It doesn't—compute, in his head. The words don't make sense. He can't be fired, not from Batman's partner, not from Robin. He—he is Robin, something intertwined deep and violent in his soul, something settled so far under his skin that he doesn't know where it ends and he begins. He's the one who stood in those woods and promised himself. He's the one who wore the colors and went by the name. He's the one who has carried the weight of this entity for eight years. He cannot be fired from Robin.
"No," Dick says faintly. He can barely form words, has no idea how to articulate this. He—he can't, Bruce can't just— "No, you...You can't take Robin from me."
"You're done, Dick," Bruce says sharply, the tone of someone who's made up his mind and will not have it changed. He sounds tired, too, but Dick doesn't care. Dick is the one who got shot, who is being betrayed. Bruce doesn't get to be tired.
"No!" Dick shouts. "No, I—I have to be Robin, don't you get it? This was never yours, I—this is who I am! This is what I carry!"

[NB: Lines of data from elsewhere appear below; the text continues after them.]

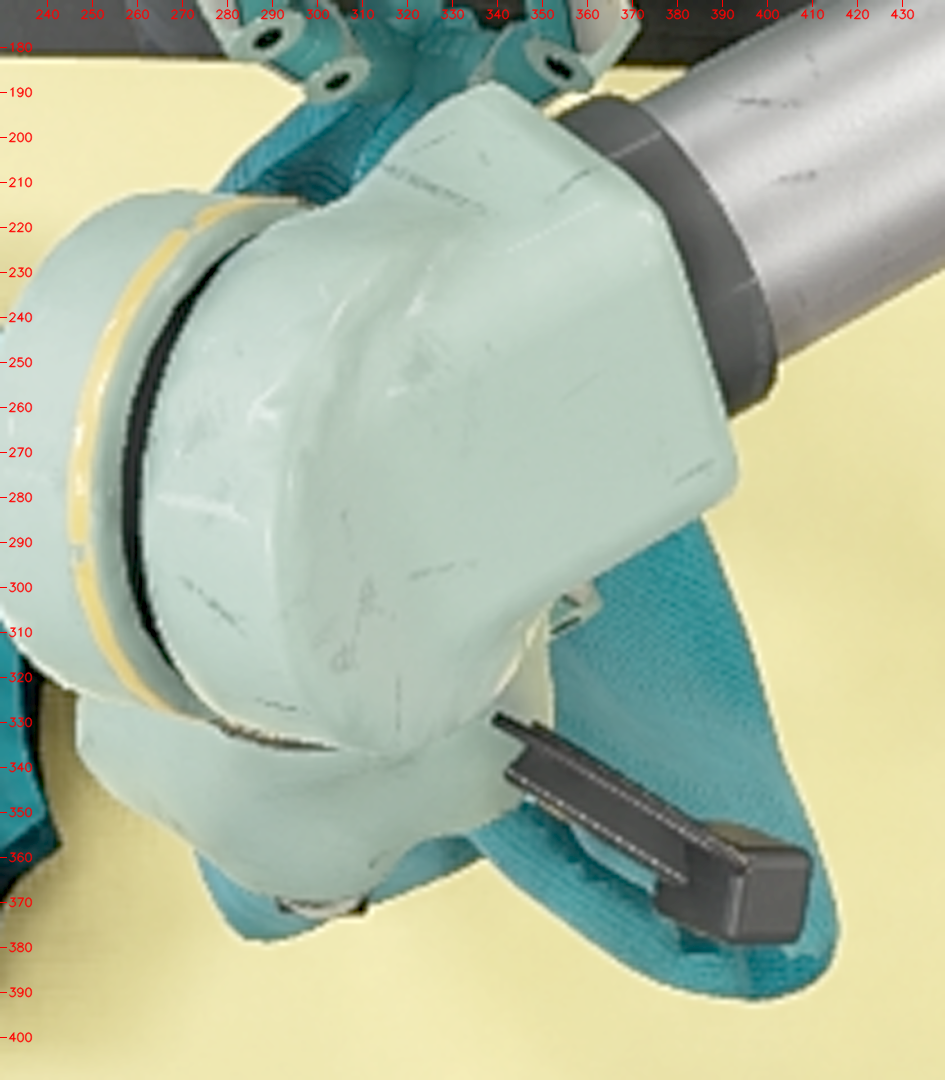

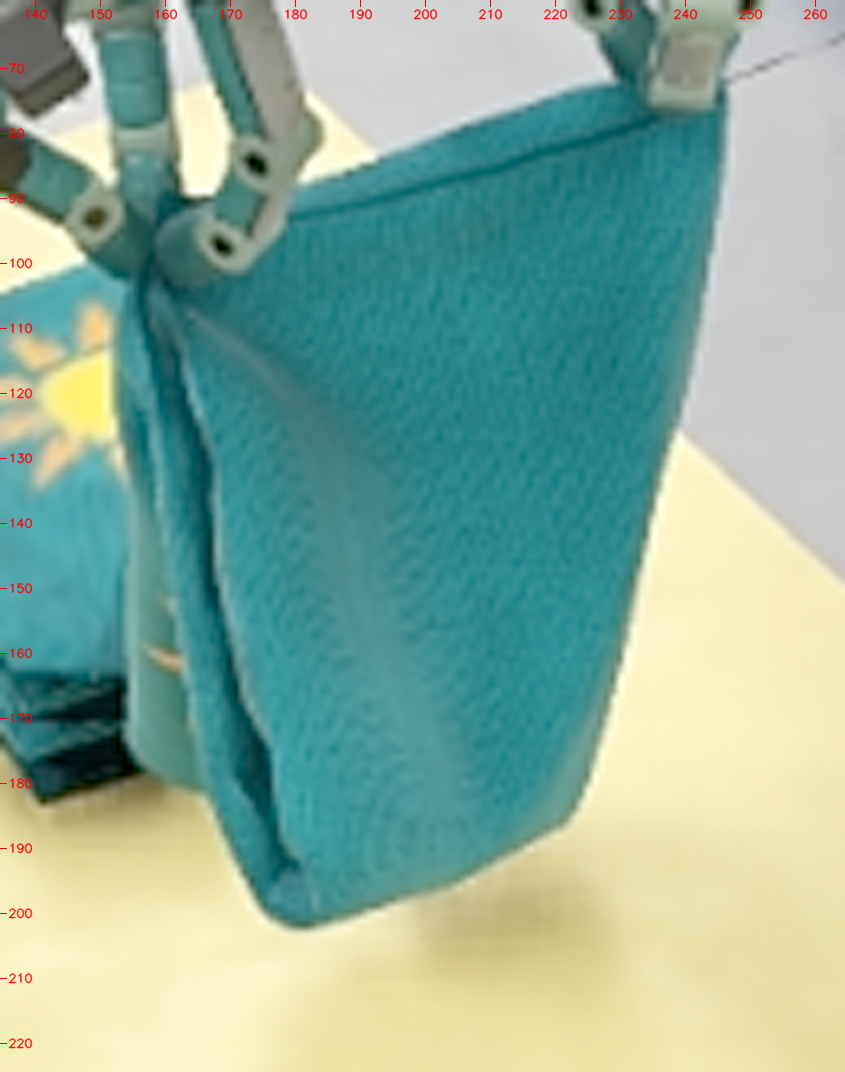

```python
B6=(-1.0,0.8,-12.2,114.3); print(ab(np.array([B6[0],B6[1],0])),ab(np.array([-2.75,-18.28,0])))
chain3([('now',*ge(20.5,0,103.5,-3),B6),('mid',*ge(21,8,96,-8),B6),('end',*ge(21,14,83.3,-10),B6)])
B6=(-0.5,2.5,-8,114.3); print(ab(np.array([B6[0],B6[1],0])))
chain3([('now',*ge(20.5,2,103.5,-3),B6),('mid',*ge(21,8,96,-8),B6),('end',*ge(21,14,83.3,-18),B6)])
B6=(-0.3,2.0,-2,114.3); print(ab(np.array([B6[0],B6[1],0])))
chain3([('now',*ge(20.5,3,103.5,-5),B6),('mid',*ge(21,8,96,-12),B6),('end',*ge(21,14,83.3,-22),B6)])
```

Bruce turns away from him, shaking his head. "Go to bed, Dick. This conversation is over."
Just like that, he's been dismissed. Like he's nothing, like fighting side by side for eight years is nothing. As if this man has the right to destroy his life, to rip him to shreds. As if Bruce is judge, jury, and executioner when Dick has always been the one who could do what needed to be done. Who had a force at his back and chose to use it to protect people. Who could've sliced Bruce in half any time he wanted to.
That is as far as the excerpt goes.